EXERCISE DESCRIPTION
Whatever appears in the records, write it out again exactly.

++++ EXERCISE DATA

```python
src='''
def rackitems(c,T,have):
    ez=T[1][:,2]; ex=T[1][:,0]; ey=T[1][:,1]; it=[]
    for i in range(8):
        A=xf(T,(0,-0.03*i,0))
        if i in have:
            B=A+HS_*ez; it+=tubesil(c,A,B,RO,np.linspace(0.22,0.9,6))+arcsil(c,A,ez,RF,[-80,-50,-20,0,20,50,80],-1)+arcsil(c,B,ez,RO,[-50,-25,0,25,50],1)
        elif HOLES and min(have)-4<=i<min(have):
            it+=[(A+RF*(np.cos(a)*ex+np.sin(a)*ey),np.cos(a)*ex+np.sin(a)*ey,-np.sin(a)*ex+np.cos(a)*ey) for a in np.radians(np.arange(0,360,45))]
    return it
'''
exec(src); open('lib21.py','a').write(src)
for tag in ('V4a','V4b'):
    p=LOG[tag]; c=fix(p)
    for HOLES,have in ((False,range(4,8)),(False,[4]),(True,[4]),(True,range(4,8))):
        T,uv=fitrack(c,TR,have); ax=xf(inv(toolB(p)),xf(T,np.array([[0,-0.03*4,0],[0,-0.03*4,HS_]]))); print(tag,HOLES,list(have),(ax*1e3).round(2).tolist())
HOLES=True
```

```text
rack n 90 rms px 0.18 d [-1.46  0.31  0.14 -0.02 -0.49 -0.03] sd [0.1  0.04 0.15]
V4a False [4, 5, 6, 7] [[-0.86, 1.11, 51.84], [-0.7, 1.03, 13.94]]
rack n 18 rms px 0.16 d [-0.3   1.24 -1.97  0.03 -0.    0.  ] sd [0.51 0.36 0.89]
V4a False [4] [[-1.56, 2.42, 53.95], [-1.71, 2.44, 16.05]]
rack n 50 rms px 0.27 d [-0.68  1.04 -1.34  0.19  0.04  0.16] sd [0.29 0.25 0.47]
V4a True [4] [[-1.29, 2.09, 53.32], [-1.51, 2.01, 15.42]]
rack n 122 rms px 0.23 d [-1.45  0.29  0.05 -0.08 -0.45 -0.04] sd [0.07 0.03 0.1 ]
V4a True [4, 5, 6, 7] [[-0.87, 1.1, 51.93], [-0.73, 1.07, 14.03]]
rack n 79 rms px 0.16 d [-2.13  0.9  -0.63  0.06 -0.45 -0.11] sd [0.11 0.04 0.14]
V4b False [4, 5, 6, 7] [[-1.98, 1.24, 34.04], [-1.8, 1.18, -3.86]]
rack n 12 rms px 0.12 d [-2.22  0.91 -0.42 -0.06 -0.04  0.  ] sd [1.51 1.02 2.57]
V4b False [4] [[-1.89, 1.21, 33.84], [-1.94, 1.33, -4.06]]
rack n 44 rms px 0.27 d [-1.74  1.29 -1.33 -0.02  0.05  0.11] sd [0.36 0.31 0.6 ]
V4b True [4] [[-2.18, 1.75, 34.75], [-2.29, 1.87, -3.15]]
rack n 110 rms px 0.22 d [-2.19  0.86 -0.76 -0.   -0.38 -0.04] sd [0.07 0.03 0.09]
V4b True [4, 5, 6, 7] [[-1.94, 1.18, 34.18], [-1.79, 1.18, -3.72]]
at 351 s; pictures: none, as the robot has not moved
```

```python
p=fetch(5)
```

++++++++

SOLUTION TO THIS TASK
```python
src='''
def rackitems(c,T,have):
    ez=T[1][:,2]; ex=T[1][:,0]; ey=T[1][:,1]; it=[]
    for i in range(8):
        A=xf(T,(0,-0.03*i,0))
        if i in have:
            B=A+HS_*ez; it+=tubesil(c,A,B,RO,np.linspace(0.22,0.9,6))+arcsil(c,A,ez,RF,[-80,-50,-20,0,20,50,80],-1)+arcsil(c,B,ez,RO,[-50,-25,0,25,50],1)
        elif HOLES and min(have)-4<=i<min(have):
            it+=[(A+RF*(np.cos(a)*ex+np.sin(a)*ey),np.cos(a)*ex+np.sin(a)*ey,-np.sin(a)*ex+np.cos(a)*ey) for a in np.radians(np.arange(0,360,45))]
    return it
'''
exec(src); open('lib21.py','a').write(src)
for tag in ('V4a','V4b'):
    p=LOG[tag]; c=fix(p)
    for HOLES,have in ((False,range(4,8)),(False,[4]),(True,[4]),(True,range(4,8))):
        T,uv=fitrack(c,TR,have); ax=xf(inv(toolB(p)),xf(T,np.array([[0,-0.03*4,0],[0,-0.03*4,HS_]]))); print(tag,HOLES,list(have),(ax*1e3).round(2).tolist())
HOLES=True
```

```text
rack n 90 rms px 0.18 d [-1.46  0.31  0.14 -0.02 -0.49 -0.03] sd [0.1  0.04 0.15]
V4a False [4, 5, 6, 7] [[-0.86, 1.11, 51.84], [-0.7, 1.03, 13.94]]
rack n 18 rms px 0.16 d [-0.3   1.24 -1.97  0.03 -0.    0.  ] sd [0.51 0.36 0.89]
V4a False [4] [[-1.56, 2.42, 53.95], [-1.71, 2.44, 16.05]]
rack n 50 rms px 0.27 d [-0.68  1.04 -1.34  0.19  0.04  0.16] sd [0.29 0.25 0.47]
V4a True [4] [[-1.29, 2.09, 53.32], [-1.51, 2.01, 15.42]]
rack n 122 rms px 0.23 d [-1.45  0.29  0.05 -0.08 -0.45 -0.04] sd [0.07 0.03 0.1 ]
V4a True [4, 5, 6, 7] [[-0.87, 1.1, 51.93], [-0.73, 1.07, 14.03]]
rack n 79 rms px 0.16 d [-2.13  0.9  -0.63  0.06 -0.45 -0.11] sd [0.11 0.04 0.14]
V4b False [4, 5, 6, 7] [[-1.98, 1.24, 34.04], [-1.8, 1.18, -3.86]]
rack n 12 rms px 0.12 d [-2.22  0.91 -0.42 -0.06 -0.04  0.  ] sd [1.51 1.02 2.57]
V4b False [4] [[-1.89, 1.21, 33.84], [-1.94, 1.33, -4.06]]
rack n 44 rms px 0.27 d [-1.74  1.29 -1.33 -0.02  0.05  0.11] sd [0.36 0.31 0.6 ]
V4b True [4] [[-2.18, 1.75, 34.75], [-2.29, 1.87, -3.15]]
rack n 110 rms px 0.22 d [-2.19  0.86 -0.76 -0.   -0.38 -0.04] sd [0.07 0.03 0.09]
V4b True [4, 5, 6, 7] [[-1.94, 1.18, 34.18], [-1.79, 1.18, -3.72]]
at 351 s; pictures: none, as the robot has not moved
```

```python
p=fetch(5)
```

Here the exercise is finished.